Сильные руки подхватили Небольсина и воздели над головами. Ему всучили большой бокал и стали плясать, опрокидывая стулья и посуду:
– Пейдодна, пейдодна, пейдодна…
Последние капли из бокала Небольсин стряхнул на лысину генерала Скобельцына, и его снова поставили на ноги.
– Рассказывай! Откуда?
– Был в Особой… из Салоник – пешком!
Флотский офицер поцеловал его взасос – пьяным поцелуем.
– Черт! Но откуда я вас знаю?
– Наверное, – ответил Небольсин, – если вы были театралом, то я вам запомнился по сцене. Когда-то я играл.

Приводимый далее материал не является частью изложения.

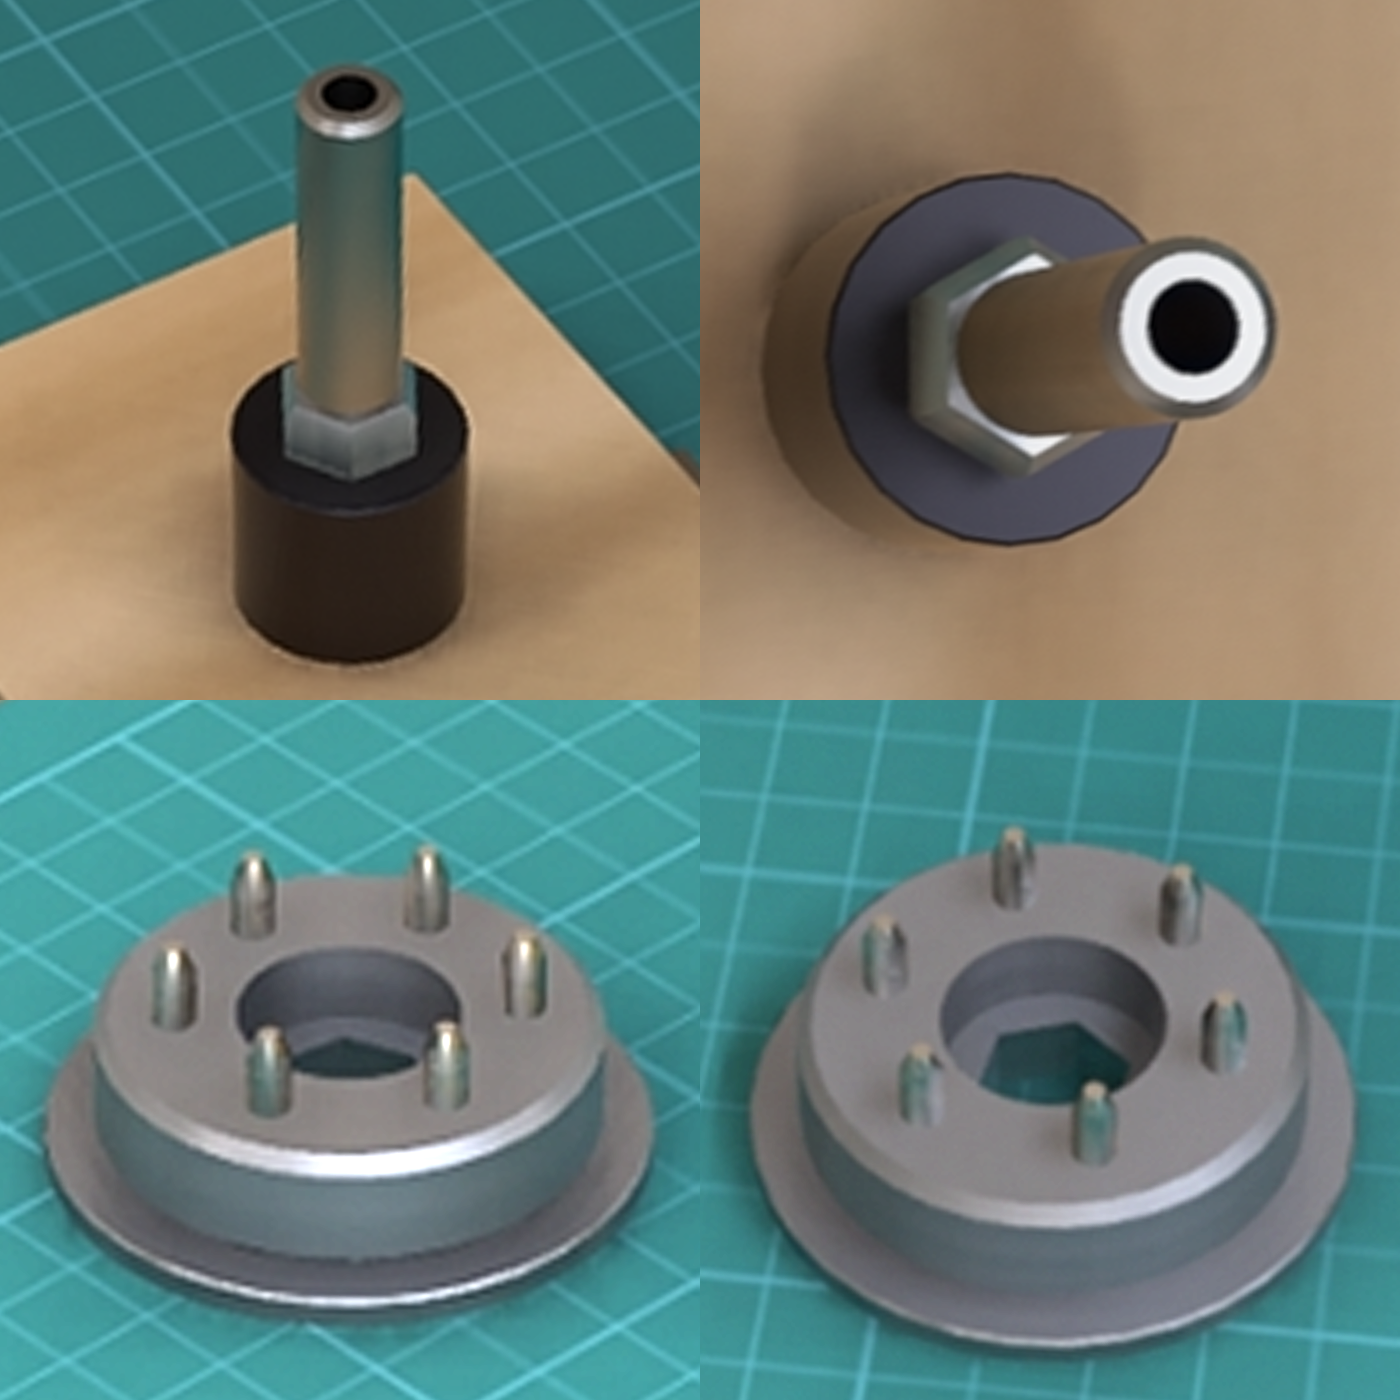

– Нет. А в Тулоне вы не бывали?
– Бывал. На крейсере «Аскольд».
– Верно, – сказал моряк. – Честь имею: старший офицер крейсера «Аскольд». Мне удалось спастись, и теперь я стал умнее. Теперь, только бы добраться до Сибири, я буду с матросами поступать так: завернул в мешок, запечатал, «Господи, благослови!» сказал и – бух в воду![2]

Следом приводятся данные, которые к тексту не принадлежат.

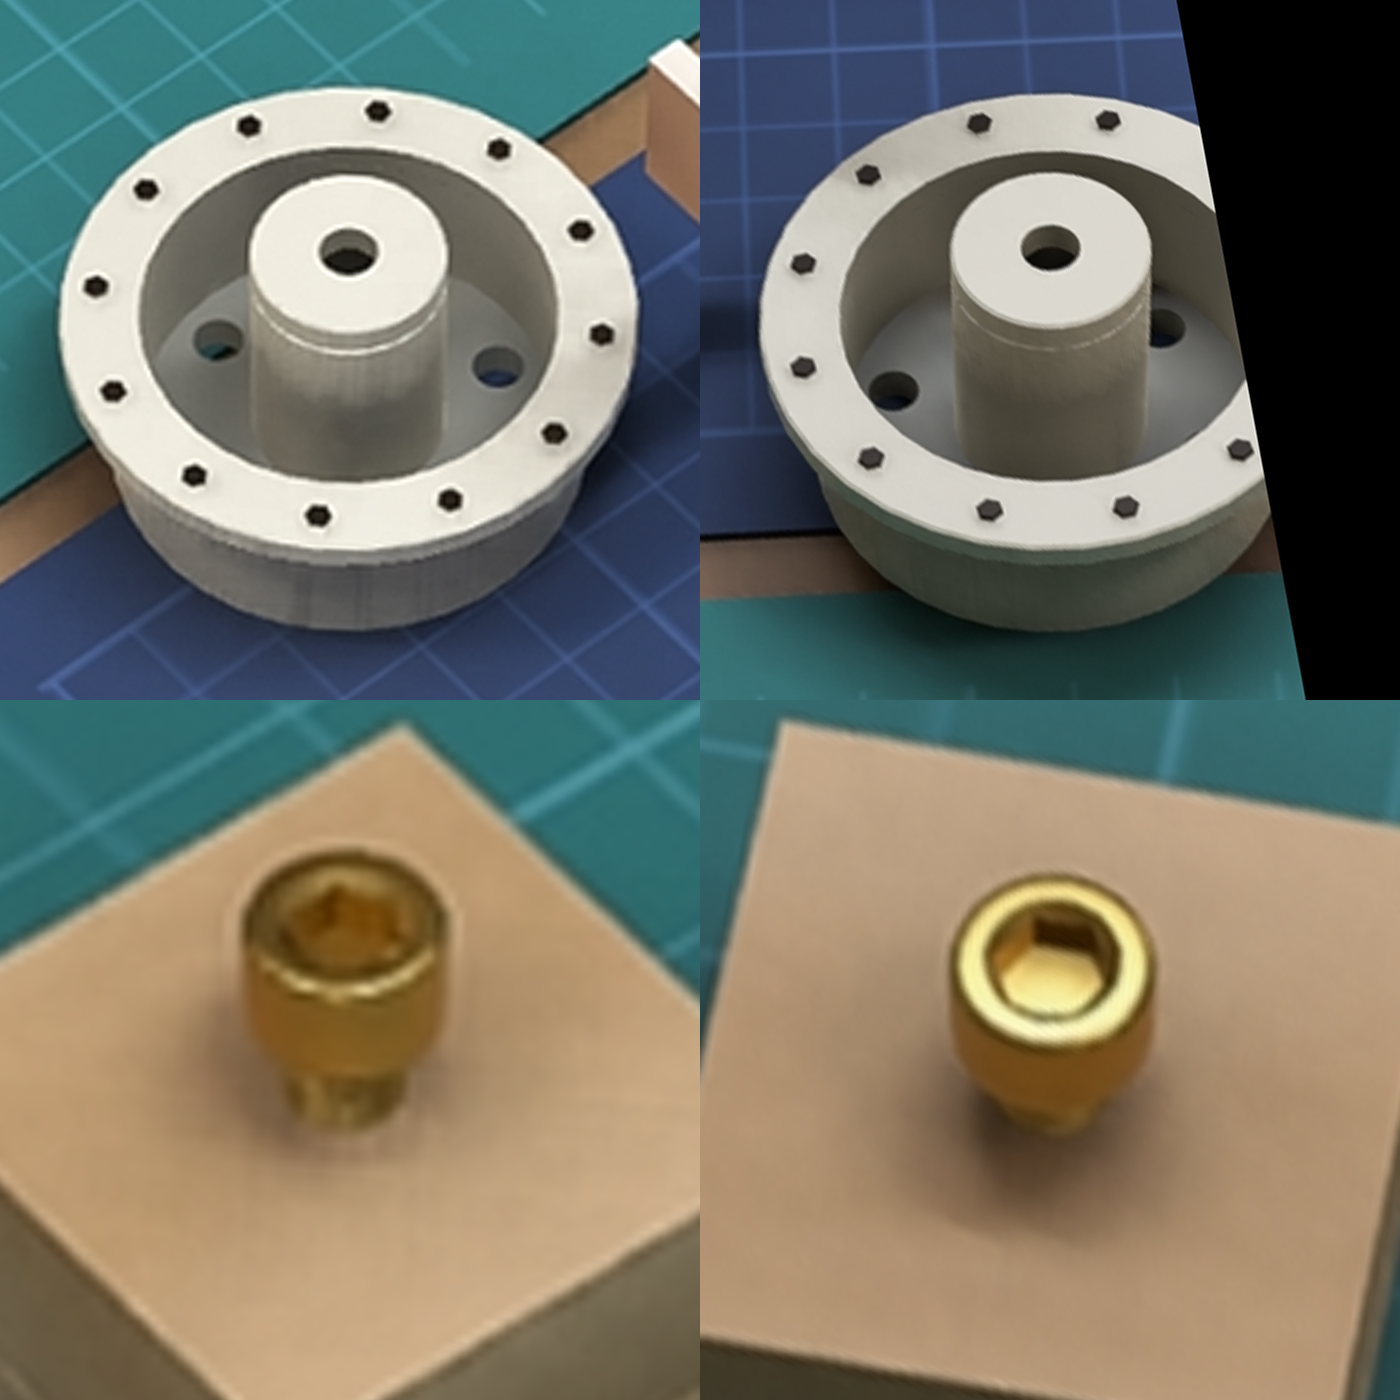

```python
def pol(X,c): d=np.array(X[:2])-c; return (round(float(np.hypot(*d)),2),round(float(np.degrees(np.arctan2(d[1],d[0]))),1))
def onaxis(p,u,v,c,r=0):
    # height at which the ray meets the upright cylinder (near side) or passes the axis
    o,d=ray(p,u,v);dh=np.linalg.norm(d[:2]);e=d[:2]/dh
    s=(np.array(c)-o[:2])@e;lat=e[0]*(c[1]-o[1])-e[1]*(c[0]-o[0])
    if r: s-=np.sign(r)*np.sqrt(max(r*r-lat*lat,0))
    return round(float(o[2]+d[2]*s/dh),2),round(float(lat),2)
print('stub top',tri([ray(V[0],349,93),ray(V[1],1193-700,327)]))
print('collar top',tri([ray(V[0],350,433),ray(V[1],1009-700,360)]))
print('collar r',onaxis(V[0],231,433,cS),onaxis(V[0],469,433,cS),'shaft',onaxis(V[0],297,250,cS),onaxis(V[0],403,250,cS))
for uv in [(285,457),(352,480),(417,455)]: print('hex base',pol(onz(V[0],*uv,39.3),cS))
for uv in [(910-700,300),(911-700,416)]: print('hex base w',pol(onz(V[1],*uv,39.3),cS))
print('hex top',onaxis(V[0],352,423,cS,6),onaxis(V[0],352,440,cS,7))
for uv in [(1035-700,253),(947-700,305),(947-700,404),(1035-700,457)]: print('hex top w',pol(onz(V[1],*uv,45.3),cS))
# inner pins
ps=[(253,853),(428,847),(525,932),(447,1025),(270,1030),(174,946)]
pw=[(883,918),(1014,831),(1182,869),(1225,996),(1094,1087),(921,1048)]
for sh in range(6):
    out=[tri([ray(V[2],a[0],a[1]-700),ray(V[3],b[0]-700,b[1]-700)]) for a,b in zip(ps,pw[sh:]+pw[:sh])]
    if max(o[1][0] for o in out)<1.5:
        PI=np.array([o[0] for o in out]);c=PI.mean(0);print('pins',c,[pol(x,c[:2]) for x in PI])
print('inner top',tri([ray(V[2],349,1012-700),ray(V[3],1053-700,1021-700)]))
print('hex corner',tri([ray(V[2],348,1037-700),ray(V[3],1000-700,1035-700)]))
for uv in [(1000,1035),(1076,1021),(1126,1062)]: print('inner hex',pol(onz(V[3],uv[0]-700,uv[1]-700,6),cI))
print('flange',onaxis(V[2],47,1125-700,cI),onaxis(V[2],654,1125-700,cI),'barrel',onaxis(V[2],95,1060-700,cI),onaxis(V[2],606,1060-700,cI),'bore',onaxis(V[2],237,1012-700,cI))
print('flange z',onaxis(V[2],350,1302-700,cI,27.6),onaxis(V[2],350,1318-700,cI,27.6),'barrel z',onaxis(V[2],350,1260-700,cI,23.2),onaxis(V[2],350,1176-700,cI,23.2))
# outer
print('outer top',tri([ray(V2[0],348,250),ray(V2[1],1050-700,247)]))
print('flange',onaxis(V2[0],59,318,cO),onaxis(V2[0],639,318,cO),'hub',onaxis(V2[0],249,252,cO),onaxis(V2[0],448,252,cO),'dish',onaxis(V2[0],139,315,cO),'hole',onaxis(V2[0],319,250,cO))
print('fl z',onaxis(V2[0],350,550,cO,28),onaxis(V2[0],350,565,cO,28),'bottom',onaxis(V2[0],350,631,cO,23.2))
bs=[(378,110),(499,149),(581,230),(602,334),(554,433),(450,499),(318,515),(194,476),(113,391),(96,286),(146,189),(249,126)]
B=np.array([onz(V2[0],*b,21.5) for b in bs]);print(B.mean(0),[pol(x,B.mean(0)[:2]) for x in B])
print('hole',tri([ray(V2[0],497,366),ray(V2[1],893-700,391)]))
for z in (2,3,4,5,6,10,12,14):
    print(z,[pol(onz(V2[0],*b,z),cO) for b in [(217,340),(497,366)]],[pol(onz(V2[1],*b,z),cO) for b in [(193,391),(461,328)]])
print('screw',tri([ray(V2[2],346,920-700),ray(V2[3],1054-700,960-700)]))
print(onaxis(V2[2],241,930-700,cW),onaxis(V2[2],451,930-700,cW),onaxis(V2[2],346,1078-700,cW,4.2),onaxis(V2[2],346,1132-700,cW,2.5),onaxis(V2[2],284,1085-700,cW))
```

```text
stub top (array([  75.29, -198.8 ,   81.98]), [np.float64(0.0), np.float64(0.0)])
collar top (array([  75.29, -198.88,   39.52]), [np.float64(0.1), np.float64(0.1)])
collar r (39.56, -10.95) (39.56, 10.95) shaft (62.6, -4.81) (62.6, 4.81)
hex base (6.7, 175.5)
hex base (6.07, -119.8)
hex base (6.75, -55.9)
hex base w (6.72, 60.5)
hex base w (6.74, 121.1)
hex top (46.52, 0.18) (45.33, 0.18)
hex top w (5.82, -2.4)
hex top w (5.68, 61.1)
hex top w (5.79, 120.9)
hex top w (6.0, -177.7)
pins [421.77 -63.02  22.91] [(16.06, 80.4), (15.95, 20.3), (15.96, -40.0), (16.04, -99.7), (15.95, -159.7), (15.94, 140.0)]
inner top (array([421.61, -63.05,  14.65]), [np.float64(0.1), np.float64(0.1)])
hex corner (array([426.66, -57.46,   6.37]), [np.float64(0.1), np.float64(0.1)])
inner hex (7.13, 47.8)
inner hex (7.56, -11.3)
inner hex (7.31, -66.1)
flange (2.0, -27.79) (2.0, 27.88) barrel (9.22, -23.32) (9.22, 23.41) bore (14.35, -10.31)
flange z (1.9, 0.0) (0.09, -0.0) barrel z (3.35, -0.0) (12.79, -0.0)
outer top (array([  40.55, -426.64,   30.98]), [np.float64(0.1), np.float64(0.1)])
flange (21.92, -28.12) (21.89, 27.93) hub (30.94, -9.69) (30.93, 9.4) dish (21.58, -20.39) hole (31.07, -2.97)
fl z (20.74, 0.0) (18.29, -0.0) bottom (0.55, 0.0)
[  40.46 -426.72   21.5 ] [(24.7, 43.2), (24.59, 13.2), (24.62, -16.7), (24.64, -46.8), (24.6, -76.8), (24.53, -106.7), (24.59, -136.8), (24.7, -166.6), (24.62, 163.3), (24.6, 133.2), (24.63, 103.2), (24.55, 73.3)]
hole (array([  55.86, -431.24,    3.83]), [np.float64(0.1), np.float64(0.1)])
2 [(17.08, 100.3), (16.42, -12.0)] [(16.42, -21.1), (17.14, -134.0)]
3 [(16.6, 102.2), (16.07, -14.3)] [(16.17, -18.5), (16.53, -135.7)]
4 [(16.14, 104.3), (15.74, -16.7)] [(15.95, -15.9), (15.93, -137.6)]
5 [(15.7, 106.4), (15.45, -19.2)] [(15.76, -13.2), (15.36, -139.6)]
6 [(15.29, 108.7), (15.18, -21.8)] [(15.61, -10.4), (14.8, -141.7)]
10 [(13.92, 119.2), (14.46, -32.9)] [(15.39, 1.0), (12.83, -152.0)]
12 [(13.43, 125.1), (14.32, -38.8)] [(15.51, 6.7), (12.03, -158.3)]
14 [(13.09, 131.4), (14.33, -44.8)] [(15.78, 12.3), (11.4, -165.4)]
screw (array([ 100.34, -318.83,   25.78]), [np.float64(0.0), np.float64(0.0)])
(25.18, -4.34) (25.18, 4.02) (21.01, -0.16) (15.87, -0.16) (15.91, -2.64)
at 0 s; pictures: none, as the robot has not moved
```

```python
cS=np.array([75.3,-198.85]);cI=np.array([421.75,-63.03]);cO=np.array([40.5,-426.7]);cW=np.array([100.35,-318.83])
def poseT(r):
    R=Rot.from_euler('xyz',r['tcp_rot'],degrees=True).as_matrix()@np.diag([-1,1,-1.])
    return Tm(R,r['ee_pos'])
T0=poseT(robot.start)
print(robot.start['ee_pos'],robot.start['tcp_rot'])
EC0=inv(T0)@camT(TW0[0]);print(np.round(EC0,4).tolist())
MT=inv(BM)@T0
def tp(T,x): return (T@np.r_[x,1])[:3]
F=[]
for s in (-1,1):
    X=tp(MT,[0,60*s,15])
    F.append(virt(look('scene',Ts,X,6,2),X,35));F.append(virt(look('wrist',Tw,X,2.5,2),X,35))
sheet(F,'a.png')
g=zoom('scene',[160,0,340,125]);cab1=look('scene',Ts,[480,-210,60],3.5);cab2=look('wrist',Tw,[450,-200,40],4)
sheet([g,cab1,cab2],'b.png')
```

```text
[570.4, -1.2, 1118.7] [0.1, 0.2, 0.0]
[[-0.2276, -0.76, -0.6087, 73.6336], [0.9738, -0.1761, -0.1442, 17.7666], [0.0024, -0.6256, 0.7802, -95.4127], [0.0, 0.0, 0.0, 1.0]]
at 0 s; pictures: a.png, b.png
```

Небольсин поднял бокал с вином.
– Сибирь… – И задумался. – Господа, но при чем здесь Сибирь? Нам сначала нужны Петербург, Москва, Киев…
Стаканы звонко брякались о его бокал.
– Нет! Англичане готовят нас для Сибири. Надо слушаться: они лучше нас знают все, что творится в мире. И на Москву мы придем через Урал… Виват! Салют! Урра-а!
Какой-то полковник жарко дышал в ухо Небольсину перегаром:
– Даю вам слово… Точные сведения, я ими обладаю. Скоро адмирал Колчак станет императором – Александром Четвертым, и нам необходимо признать… признать… признать…
– Бредите, полковник?
– Не верите? Так будет… Самые точные сведения!
Из этого пьяного хаоса и сумбура мнений Небольсин (пока он был еще трезвым) уяснил одно: вся эта орава, сбежавшаяся в Ньюмаркет, еще не имеет определенной, четко выраженной идеи. Но зато она имеет цель – борьбу против большевизма, и это Небольсина вполне устраивало сейчас. А потом он напился как свинья и больше ничего не помнил…
Проснулся. Было рано. По белому потолку скользили солнечные блики. Проехал где-то автомобиль. Ветер раздувал кисею занавесок на окнах, и пахло гвоздикой.
– Хорунжий! – хрипло позвал Небольсин дремавшего рядом с ним Нечитайло. – Что вчера было, хорунжий?
– Вчера? – очухался тот. – Вчера ты читал монолог Чацкого, и никто тебя не понял, кроме моей возвышенной души.